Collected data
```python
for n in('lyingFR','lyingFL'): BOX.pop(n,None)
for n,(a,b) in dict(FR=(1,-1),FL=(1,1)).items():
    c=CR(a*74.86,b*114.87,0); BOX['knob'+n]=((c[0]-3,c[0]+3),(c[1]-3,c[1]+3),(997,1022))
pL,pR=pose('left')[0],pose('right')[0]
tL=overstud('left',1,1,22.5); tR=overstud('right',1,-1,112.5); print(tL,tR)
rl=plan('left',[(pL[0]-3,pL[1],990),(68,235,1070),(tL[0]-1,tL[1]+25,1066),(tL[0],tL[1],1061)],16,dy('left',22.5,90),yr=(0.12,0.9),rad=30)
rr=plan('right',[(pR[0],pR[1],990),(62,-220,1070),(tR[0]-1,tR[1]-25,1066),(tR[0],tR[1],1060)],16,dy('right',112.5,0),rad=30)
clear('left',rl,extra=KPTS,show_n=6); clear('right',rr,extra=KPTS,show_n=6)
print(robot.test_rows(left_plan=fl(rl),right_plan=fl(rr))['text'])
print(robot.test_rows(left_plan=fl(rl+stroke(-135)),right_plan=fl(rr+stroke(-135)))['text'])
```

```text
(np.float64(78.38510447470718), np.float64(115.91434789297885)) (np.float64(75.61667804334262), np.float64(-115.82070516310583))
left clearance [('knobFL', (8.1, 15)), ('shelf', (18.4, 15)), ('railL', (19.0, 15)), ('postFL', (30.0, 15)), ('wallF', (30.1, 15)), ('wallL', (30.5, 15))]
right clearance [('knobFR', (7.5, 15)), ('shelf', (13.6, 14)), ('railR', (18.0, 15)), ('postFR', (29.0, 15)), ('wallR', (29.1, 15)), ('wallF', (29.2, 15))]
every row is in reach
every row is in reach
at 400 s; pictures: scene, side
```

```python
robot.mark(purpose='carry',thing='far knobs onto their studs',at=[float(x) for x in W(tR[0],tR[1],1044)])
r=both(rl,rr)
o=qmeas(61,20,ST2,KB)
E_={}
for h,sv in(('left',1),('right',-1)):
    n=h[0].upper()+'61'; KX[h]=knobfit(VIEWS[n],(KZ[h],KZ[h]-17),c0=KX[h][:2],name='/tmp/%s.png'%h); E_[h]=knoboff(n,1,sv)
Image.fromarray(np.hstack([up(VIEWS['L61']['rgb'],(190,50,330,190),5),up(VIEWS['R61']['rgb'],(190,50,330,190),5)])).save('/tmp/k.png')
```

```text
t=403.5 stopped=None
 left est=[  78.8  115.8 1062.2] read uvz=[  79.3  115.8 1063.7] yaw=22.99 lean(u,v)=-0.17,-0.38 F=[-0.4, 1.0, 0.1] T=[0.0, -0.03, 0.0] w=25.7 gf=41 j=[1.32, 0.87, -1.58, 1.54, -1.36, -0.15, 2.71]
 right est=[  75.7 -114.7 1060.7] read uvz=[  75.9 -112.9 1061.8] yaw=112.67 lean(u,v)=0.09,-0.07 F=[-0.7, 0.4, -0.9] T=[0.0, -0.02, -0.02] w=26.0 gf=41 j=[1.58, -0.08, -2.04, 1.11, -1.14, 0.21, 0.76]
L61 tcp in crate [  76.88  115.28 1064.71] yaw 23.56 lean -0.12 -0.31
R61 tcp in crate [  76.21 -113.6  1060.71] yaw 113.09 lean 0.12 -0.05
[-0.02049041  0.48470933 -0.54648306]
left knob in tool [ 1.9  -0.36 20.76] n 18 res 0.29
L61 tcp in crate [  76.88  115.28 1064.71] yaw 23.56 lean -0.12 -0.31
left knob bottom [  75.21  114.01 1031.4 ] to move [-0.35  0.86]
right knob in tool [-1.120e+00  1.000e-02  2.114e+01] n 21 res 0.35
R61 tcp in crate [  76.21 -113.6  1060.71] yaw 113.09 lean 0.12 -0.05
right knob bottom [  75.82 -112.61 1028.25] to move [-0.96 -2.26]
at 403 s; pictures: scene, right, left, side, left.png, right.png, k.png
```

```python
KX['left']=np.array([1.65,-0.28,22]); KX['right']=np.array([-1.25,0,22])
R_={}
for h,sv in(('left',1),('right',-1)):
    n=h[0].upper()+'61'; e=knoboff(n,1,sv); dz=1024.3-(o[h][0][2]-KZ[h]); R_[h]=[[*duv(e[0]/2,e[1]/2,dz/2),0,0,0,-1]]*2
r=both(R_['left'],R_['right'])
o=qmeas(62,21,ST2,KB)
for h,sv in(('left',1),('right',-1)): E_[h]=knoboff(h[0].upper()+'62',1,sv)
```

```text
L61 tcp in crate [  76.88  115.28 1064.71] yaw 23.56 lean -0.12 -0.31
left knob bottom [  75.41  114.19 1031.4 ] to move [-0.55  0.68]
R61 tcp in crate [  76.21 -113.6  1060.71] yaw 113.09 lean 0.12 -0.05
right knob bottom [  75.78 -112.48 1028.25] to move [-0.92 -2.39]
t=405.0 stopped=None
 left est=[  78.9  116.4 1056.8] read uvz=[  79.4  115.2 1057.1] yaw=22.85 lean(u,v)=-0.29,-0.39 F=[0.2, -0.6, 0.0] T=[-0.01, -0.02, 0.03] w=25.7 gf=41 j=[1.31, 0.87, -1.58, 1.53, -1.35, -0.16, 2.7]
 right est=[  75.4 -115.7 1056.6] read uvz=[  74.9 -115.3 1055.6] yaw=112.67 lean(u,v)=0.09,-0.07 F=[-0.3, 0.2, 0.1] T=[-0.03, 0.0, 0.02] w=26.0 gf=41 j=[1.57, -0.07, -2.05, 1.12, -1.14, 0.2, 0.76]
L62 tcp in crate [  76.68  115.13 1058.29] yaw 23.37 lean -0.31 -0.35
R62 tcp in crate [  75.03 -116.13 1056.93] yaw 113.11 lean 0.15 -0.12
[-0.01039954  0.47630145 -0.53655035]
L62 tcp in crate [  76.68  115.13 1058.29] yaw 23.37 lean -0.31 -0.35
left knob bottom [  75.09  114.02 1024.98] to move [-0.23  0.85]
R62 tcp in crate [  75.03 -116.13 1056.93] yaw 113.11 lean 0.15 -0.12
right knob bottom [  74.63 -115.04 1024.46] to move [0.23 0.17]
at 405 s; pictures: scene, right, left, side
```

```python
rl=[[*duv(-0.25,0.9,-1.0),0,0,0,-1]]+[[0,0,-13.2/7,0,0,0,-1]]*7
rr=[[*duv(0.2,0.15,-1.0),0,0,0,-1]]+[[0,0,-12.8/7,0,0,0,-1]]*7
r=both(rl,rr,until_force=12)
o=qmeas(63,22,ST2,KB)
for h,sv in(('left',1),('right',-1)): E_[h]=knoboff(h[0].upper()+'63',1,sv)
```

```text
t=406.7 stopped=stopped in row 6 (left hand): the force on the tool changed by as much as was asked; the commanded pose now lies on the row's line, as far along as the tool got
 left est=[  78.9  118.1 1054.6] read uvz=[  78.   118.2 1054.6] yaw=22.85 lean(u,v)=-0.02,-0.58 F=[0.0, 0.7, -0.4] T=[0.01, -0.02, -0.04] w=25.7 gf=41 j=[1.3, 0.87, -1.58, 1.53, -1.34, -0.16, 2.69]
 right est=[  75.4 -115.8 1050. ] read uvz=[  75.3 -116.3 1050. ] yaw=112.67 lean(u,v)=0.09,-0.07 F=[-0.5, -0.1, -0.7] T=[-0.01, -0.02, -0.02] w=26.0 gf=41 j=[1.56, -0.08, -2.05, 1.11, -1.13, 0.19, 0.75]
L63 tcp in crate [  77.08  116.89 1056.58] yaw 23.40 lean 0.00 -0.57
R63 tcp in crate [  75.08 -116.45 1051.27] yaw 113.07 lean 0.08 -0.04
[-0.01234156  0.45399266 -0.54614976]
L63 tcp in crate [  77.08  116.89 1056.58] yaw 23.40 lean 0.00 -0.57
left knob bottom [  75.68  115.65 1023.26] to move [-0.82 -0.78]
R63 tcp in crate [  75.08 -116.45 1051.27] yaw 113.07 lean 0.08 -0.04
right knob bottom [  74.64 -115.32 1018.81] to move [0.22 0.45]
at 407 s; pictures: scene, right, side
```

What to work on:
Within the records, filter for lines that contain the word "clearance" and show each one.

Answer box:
left clearance [('knobFL', (8.1, 15)), ('shelf', (18.4, 15)), ('railL', (19.0, 15)), ('postFL', (30.0, 15)), ('wallF', (30.1, 15)), ('wallL', (30.5, 15))]
right clearance [('knobFR', (7.5, 15)), ('shelf', (13.6, 14)), ('railR', (18.0, 15)), ('postFR', (29.0, 15)), ('wallR', (29.1, 15)), ('wallF', (29.2, 15))]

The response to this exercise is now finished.